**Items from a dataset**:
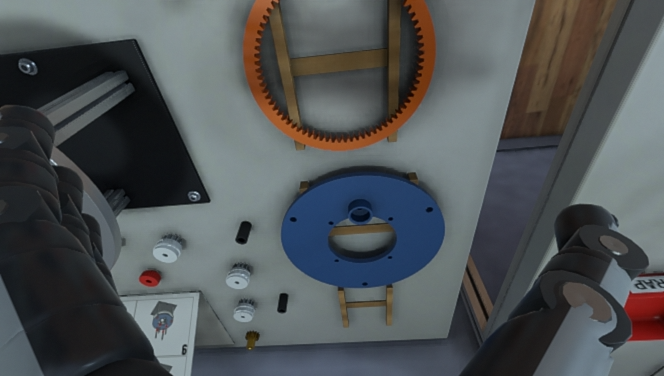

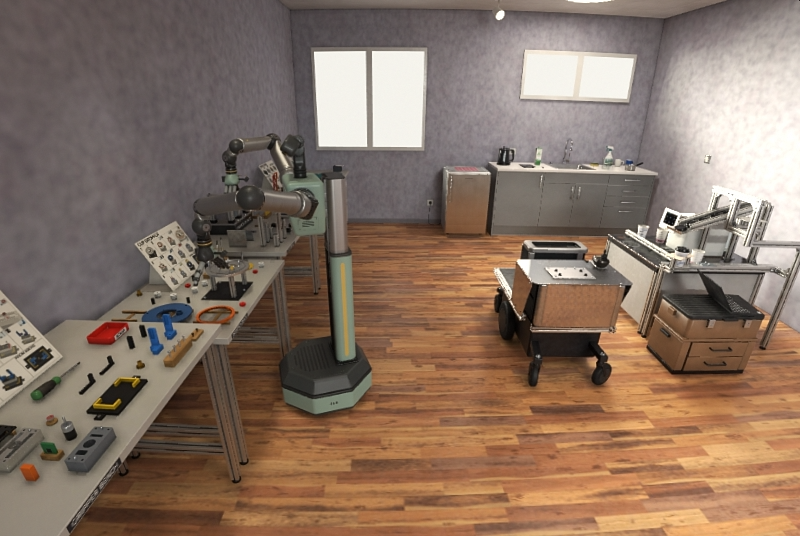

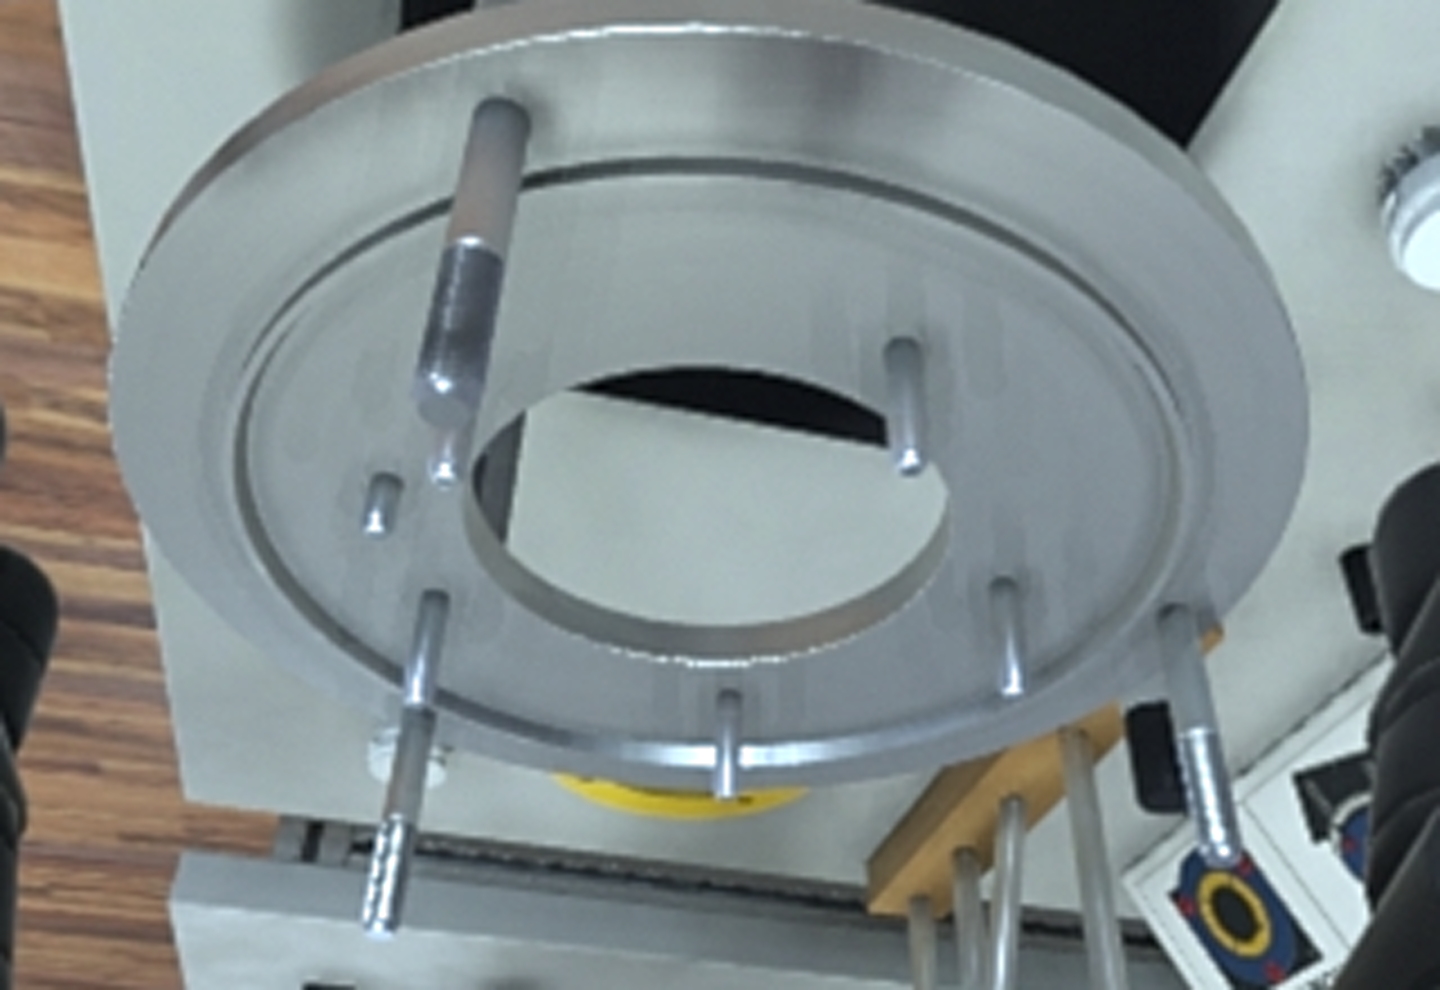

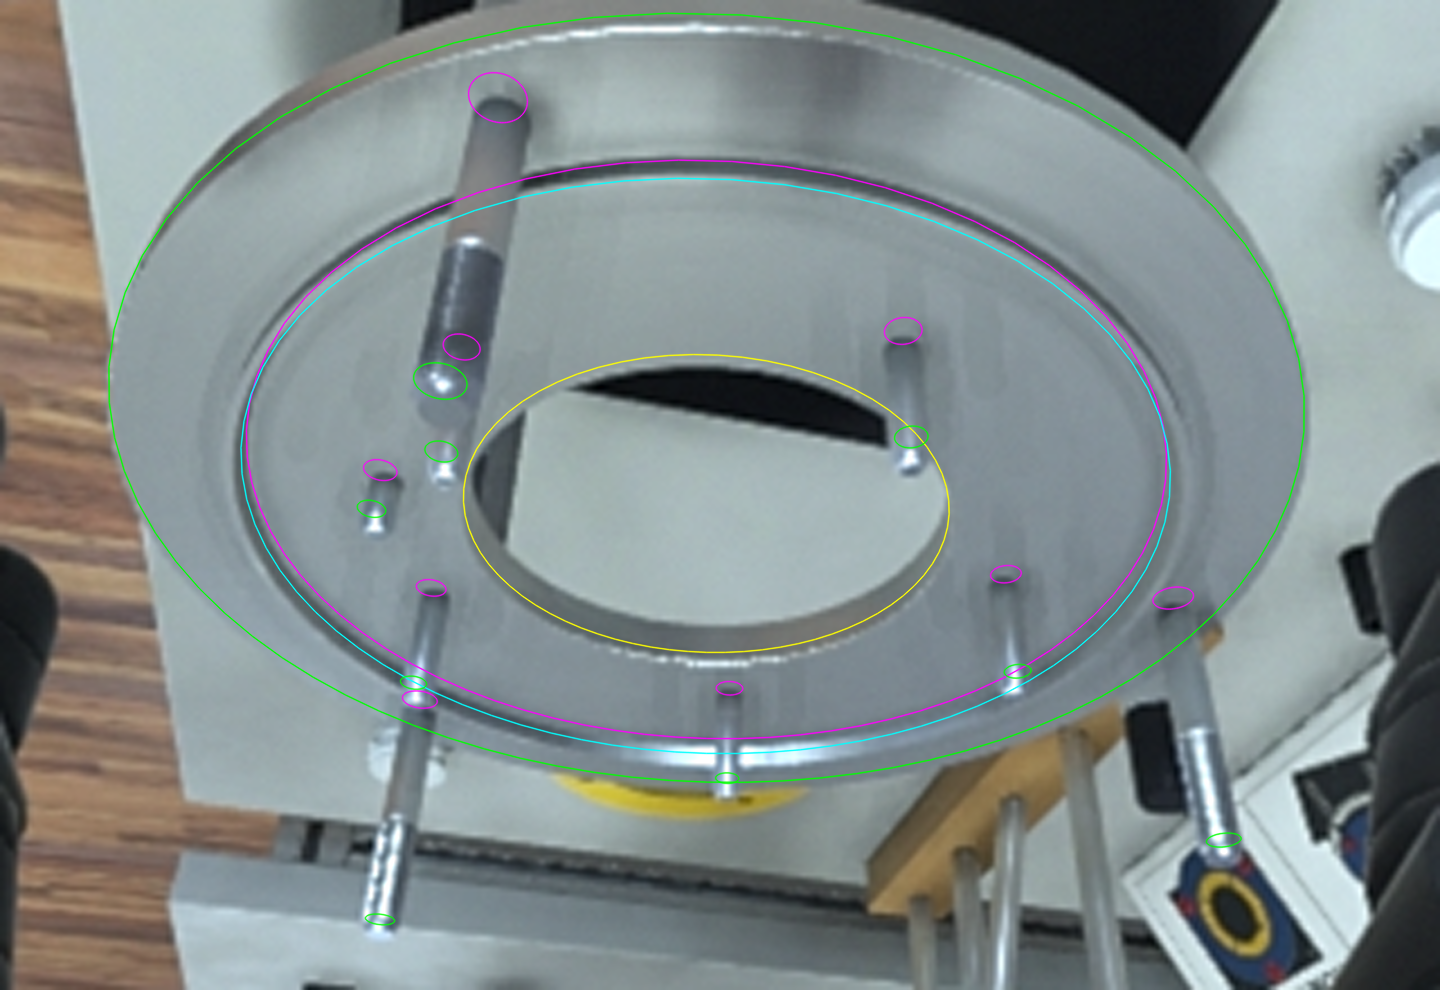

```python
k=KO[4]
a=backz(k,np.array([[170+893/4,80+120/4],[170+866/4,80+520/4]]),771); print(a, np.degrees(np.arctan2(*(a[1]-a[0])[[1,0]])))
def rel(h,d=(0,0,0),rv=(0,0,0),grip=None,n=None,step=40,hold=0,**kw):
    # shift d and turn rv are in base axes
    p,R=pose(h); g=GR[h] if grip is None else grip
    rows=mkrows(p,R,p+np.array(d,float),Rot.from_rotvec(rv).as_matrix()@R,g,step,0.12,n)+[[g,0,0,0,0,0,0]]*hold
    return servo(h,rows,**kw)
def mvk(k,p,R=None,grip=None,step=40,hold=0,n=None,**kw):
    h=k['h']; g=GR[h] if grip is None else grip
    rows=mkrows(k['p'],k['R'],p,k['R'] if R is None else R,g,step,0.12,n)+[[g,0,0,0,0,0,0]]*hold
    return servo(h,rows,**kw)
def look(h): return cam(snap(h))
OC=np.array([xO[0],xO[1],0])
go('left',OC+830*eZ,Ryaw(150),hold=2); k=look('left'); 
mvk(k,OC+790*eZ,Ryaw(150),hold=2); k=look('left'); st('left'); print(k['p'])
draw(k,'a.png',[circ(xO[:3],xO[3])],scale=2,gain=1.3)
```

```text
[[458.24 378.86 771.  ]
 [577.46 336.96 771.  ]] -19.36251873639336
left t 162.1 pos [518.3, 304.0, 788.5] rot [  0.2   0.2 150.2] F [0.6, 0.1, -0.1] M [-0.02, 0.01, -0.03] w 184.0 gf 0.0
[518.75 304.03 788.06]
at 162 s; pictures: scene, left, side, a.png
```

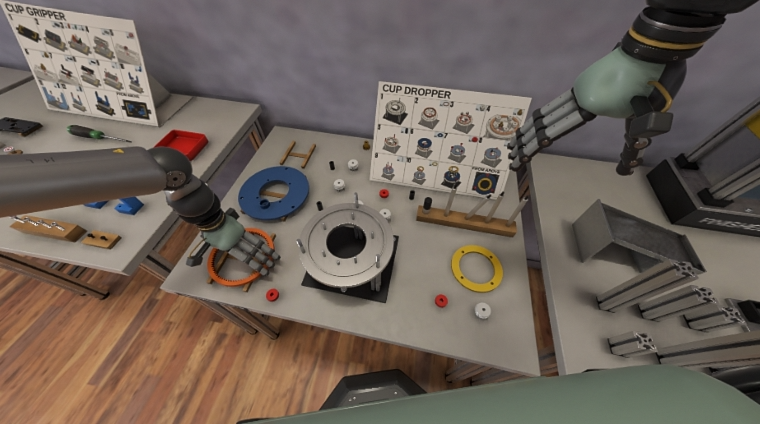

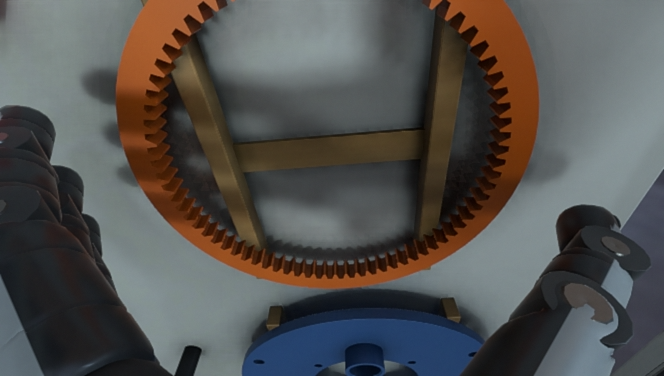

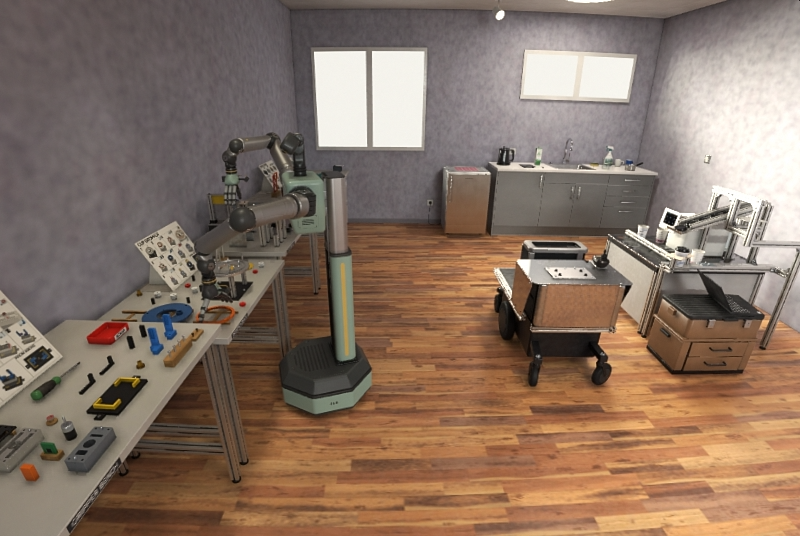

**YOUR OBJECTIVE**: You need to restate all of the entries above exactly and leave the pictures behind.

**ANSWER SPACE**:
```python
k=KO[4]
a=backz(k,np.array([[170+893/4,80+120/4],[170+866/4,80+520/4]]),771); print(a, np.degrees(np.arctan2(*(a[1]-a[0])[[1,0]])))
def rel(h,d=(0,0,0),rv=(0,0,0),grip=None,n=None,step=40,hold=0,**kw):
    # shift d and turn rv are in base axes
    p,R=pose(h); g=GR[h] if grip is None else grip
    rows=mkrows(p,R,p+np.array(d,float),Rot.from_rotvec(rv).as_matrix()@R,g,step,0.12,n)+[[g,0,0,0,0,0,0]]*hold
    return servo(h,rows,**kw)
def mvk(k,p,R=None,grip=None,step=40,hold=0,n=None,**kw):
    h=k['h']; g=GR[h] if grip is None else grip
    rows=mkrows(k['p'],k['R'],p,k['R'] if R is None else R,g,step,0.12,n)+[[g,0,0,0,0,0,0]]*hold
    return servo(h,rows,**kw)
def look(h): return cam(snap(h))
OC=np.array([xO[0],xO[1],0])
go('left',OC+830*eZ,Ryaw(150),hold=2); k=look('left'); 
mvk(k,OC+790*eZ,Ryaw(150),hold=2); k=look('left'); st('left'); print(k['p'])
draw(k,'a.png',[circ(xO[:3],xO[3])],scale=2,gain=1.3)
```

```text
[[458.24 378.86 771.  ]
 [577.46 336.96 771.  ]] -19.36251873639336
left t 162.1 pos [518.3, 304.0, 788.5] rot [  0.2   0.2 150.2] F [0.6, 0.1, -0.1] M [-0.02, 0.01, -0.03] w 184.0 gf 0.0
[518.75 304.03 788.06]
at 162 s; pictures: scene, left, side, a.png
```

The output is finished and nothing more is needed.